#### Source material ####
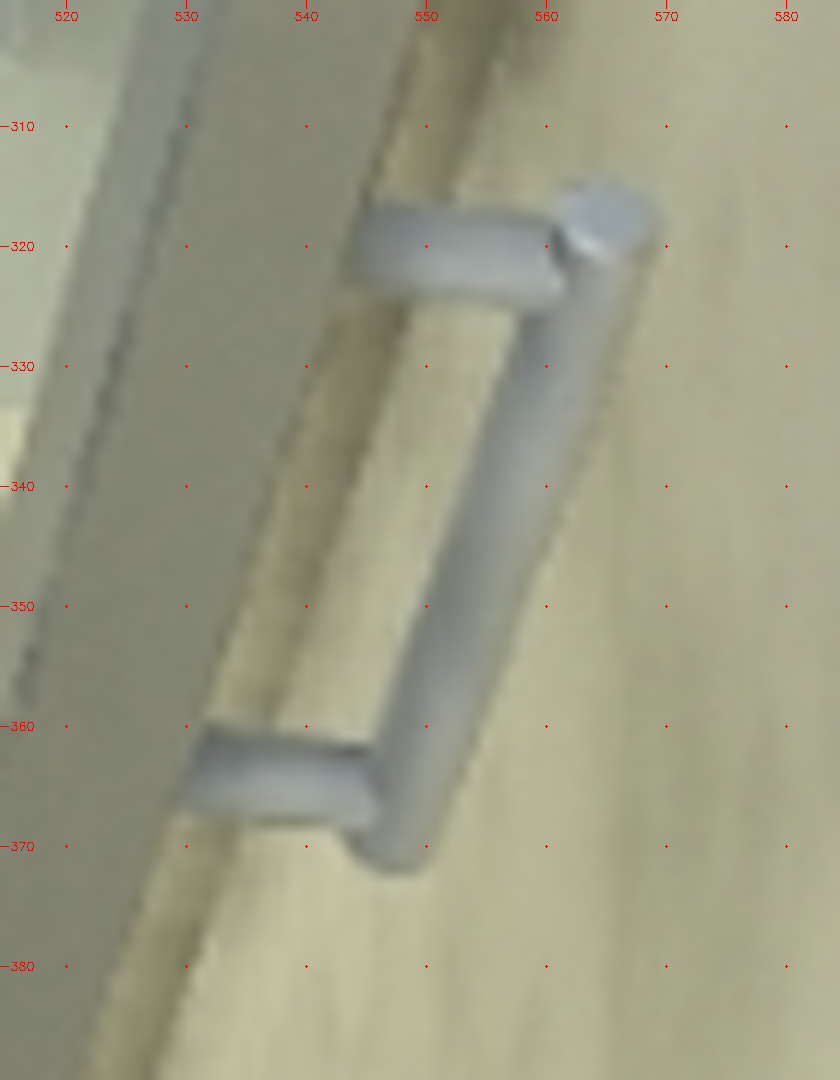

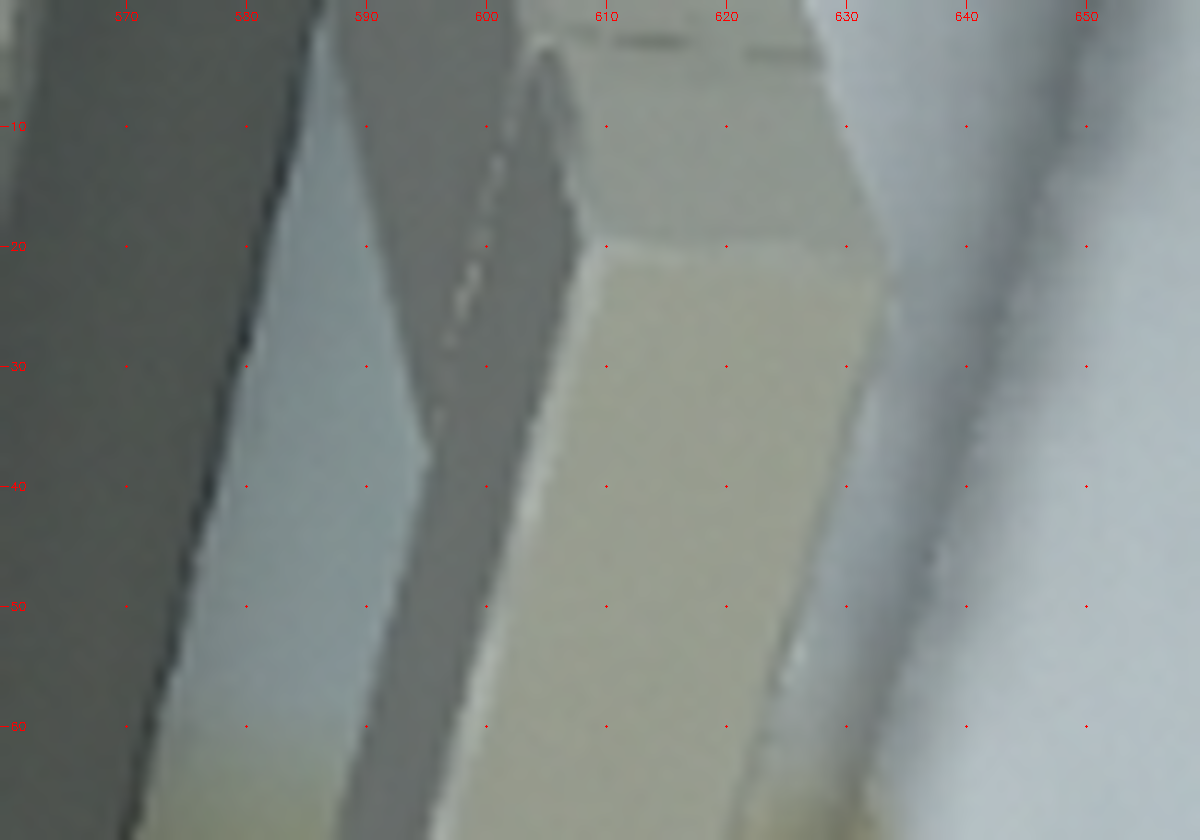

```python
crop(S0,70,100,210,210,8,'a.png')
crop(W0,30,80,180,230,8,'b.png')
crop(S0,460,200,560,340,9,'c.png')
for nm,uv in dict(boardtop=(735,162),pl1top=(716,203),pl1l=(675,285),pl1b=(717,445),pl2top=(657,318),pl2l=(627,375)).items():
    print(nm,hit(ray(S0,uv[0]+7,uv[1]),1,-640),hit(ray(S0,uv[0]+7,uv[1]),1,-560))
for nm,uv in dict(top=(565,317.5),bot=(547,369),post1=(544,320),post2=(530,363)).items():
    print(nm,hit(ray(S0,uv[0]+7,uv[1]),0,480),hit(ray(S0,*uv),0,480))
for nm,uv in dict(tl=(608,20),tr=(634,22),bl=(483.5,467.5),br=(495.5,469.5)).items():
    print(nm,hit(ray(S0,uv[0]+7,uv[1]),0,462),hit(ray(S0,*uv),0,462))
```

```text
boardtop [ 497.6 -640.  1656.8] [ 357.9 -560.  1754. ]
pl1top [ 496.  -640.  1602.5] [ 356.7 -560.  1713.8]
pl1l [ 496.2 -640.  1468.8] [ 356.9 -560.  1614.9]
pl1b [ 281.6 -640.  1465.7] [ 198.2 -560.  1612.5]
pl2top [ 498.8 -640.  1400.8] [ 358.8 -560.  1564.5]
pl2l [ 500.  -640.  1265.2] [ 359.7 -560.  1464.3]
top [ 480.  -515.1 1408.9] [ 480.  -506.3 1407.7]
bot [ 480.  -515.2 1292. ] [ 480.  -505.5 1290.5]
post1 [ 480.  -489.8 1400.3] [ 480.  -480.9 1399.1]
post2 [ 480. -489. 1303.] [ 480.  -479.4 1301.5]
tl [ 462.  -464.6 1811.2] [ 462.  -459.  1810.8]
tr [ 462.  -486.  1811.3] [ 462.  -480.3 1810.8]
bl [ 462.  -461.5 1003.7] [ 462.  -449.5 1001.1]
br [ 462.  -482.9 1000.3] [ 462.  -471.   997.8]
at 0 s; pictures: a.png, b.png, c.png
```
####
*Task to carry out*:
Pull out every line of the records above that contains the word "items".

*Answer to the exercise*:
for nm,uv in dict(boardtop=(735,162),pl1top=(716,203),pl1l=(675,285),pl1b=(717,445),pl2top=(657,318),pl2l=(627,375)).items():
for nm,uv in dict(top=(565,317.5),bot=(547,369),post1=(544,320),post2=(530,363)).items():
for nm,uv in dict(tl=(608,20),tr=(634,22),bl=(483.5,467.5),br=(495.5,469.5)).items():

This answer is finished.